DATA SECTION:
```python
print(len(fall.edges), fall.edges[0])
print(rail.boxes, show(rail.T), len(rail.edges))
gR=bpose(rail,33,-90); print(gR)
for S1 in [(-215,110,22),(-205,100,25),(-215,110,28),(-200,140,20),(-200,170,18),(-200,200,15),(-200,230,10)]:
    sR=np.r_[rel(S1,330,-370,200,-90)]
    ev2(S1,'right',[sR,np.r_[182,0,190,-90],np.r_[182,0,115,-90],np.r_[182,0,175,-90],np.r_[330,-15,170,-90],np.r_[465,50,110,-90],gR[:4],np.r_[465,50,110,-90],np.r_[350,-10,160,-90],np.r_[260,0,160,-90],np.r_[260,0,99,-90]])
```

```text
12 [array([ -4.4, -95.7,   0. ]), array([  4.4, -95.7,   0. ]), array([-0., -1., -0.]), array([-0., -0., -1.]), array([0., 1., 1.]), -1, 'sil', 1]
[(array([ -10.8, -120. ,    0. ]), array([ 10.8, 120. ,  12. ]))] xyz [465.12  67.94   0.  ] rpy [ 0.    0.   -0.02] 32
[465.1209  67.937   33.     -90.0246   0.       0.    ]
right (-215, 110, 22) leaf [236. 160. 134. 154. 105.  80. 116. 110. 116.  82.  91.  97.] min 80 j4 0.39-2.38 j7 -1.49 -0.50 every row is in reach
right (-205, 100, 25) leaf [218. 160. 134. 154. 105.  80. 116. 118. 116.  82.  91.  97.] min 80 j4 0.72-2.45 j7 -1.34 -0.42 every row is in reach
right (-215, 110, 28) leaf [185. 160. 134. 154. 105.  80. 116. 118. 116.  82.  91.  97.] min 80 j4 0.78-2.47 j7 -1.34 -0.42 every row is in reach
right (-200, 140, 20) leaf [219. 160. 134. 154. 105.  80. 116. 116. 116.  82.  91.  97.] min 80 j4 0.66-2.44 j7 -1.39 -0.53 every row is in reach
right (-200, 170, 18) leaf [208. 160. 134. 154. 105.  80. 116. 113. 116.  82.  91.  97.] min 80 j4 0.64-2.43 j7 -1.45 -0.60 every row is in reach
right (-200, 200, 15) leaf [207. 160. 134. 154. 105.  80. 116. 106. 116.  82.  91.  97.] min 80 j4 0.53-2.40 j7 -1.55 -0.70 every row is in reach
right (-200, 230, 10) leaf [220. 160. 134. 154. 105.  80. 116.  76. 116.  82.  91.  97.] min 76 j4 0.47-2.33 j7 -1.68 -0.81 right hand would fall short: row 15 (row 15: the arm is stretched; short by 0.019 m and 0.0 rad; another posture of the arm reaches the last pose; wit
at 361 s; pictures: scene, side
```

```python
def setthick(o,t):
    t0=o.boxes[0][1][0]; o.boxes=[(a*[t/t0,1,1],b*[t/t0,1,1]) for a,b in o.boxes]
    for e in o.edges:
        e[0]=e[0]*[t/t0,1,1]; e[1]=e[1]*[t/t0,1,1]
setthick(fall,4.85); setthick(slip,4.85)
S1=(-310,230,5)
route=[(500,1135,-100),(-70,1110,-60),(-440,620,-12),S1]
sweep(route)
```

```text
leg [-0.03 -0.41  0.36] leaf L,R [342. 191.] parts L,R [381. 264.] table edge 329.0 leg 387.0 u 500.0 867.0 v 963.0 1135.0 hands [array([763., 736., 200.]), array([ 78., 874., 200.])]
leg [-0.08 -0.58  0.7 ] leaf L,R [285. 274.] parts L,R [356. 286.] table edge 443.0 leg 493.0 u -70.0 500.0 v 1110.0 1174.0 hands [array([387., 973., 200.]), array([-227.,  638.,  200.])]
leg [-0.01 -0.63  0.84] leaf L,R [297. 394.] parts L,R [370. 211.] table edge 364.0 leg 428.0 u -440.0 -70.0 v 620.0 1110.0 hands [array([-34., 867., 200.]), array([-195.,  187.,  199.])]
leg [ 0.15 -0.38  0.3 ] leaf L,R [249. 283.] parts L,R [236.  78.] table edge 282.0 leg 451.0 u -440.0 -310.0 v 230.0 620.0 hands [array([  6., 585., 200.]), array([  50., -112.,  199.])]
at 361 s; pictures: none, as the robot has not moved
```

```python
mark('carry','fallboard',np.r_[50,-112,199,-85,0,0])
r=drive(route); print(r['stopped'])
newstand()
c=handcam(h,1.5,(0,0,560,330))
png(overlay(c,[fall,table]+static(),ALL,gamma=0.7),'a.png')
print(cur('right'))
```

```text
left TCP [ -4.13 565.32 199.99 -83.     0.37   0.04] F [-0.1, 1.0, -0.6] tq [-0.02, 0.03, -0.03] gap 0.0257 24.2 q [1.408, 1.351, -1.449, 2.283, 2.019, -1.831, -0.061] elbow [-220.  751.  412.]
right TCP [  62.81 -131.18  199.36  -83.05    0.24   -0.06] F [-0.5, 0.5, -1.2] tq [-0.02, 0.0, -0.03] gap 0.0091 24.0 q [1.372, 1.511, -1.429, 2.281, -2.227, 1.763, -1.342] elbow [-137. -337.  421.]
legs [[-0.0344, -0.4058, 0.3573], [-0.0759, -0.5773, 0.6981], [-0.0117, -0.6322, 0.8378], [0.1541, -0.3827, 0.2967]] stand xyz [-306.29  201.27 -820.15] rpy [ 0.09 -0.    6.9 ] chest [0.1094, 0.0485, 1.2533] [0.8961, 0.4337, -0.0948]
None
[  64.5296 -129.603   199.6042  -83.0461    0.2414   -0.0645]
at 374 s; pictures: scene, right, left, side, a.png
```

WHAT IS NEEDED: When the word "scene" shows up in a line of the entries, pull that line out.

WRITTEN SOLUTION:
at 361 s; pictures: scene, side
at 374 s; pictures: scene, right, left, side, a.png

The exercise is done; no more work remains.